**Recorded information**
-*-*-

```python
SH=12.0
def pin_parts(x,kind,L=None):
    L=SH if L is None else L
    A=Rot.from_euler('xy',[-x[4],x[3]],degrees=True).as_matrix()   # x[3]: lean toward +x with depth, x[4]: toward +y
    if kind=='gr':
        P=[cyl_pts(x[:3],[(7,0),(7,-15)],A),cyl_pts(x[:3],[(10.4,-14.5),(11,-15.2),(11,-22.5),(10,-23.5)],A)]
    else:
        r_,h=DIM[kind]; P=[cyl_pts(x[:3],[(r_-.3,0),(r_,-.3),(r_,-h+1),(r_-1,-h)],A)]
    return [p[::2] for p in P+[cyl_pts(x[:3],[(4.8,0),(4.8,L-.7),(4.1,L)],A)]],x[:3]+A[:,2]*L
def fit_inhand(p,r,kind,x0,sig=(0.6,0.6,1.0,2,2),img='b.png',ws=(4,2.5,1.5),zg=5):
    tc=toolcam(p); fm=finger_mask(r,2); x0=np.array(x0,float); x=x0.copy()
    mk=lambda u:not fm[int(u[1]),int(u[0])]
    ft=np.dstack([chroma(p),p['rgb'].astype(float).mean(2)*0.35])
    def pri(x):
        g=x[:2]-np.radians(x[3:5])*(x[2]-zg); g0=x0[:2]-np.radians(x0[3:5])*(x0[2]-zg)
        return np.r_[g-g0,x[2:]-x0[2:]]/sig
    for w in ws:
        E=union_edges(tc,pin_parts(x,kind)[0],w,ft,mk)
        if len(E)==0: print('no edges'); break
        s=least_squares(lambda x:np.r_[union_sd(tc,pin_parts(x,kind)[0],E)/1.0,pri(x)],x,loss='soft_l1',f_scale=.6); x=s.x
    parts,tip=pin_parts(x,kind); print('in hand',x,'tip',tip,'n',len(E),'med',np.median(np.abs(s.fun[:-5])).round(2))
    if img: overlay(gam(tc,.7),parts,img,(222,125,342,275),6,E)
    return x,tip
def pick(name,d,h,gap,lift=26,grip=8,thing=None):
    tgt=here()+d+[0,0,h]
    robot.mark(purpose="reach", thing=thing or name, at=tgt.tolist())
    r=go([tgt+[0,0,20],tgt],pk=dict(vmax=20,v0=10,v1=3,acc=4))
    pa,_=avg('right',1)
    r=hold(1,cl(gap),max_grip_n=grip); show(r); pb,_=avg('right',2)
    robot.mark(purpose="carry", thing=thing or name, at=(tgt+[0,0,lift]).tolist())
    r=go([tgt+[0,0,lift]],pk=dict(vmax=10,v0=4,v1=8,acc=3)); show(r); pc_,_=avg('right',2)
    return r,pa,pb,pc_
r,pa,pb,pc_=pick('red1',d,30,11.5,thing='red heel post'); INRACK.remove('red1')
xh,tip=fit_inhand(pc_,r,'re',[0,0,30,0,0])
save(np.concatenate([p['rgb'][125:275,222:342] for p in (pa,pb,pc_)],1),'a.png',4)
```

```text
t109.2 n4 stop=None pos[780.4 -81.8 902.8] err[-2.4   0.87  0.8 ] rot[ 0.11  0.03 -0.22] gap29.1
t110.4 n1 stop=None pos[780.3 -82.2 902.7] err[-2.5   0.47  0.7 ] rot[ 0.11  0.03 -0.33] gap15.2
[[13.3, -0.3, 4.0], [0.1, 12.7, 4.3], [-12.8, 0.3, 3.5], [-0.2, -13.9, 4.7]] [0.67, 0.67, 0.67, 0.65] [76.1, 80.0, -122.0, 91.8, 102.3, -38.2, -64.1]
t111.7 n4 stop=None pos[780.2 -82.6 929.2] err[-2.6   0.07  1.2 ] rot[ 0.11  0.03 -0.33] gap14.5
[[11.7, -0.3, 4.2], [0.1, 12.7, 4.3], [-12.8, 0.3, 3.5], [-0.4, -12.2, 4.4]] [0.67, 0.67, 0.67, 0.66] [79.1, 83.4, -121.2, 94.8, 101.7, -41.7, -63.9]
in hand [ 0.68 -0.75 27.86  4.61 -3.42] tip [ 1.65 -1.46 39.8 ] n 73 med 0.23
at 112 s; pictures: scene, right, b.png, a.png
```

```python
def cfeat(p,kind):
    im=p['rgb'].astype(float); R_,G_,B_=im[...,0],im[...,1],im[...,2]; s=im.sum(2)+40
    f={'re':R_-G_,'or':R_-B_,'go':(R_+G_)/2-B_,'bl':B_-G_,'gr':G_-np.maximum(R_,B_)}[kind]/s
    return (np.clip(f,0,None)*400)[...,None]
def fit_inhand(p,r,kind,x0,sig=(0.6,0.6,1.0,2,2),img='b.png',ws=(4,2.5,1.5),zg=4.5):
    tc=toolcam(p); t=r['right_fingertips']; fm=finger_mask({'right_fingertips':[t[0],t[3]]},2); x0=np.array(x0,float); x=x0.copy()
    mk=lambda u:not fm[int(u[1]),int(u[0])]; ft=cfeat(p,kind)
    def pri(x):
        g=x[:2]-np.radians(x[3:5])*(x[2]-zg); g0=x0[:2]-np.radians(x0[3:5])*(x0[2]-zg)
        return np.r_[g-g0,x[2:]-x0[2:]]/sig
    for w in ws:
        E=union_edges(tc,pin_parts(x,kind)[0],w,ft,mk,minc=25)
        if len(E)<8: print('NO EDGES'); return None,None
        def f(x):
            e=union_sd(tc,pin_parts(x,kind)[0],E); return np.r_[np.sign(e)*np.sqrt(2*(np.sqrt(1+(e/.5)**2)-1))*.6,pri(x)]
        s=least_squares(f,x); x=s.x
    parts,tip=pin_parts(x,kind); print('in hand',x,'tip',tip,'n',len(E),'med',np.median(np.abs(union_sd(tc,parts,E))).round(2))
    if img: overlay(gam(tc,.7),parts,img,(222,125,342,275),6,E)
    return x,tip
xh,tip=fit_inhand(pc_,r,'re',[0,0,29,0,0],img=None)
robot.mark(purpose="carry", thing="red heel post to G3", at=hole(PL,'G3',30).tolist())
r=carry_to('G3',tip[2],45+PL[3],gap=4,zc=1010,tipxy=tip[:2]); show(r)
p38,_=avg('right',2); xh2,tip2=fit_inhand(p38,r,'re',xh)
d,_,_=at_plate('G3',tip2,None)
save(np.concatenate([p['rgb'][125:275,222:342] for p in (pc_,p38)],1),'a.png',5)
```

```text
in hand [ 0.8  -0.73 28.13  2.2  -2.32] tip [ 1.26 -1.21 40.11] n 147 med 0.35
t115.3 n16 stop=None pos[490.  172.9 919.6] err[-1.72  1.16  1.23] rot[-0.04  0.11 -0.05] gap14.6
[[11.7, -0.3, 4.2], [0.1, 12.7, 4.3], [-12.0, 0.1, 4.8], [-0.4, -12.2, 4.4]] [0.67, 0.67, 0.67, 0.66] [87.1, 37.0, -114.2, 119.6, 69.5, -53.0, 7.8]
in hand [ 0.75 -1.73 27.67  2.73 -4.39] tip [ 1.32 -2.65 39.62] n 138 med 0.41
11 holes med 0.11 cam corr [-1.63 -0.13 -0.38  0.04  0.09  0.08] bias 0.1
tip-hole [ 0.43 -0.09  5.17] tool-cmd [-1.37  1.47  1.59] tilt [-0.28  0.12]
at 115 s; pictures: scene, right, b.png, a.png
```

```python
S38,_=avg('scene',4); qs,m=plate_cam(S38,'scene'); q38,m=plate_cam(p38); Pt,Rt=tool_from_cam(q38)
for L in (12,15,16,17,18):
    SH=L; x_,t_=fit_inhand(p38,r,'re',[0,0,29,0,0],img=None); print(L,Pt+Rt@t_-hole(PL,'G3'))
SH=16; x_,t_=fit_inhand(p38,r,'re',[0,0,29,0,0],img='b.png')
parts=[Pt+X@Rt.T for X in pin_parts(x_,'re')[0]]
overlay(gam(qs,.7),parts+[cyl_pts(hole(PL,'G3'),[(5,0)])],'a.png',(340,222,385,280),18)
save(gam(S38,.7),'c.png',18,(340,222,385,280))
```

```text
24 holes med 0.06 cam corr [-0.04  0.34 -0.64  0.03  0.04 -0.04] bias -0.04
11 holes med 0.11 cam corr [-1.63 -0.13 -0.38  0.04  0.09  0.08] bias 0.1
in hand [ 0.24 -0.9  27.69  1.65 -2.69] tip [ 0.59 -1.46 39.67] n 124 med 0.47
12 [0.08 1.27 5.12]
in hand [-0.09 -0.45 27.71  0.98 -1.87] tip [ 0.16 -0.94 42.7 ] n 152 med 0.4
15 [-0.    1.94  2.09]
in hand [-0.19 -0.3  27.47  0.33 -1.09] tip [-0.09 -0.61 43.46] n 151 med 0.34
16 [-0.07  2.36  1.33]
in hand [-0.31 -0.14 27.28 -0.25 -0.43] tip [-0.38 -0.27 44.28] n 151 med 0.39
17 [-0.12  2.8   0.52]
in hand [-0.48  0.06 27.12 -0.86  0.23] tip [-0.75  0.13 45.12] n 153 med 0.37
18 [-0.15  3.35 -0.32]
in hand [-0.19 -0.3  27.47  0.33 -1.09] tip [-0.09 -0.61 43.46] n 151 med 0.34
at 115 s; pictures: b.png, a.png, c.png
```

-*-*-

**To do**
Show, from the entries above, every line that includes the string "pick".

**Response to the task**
def pick(name,d,h,gap,lift=26,grip=8,thing=None):
r,pa,pb,pc_=pick('red1',d,30,11.5,thing='red heel post'); INRACK.remove('red1')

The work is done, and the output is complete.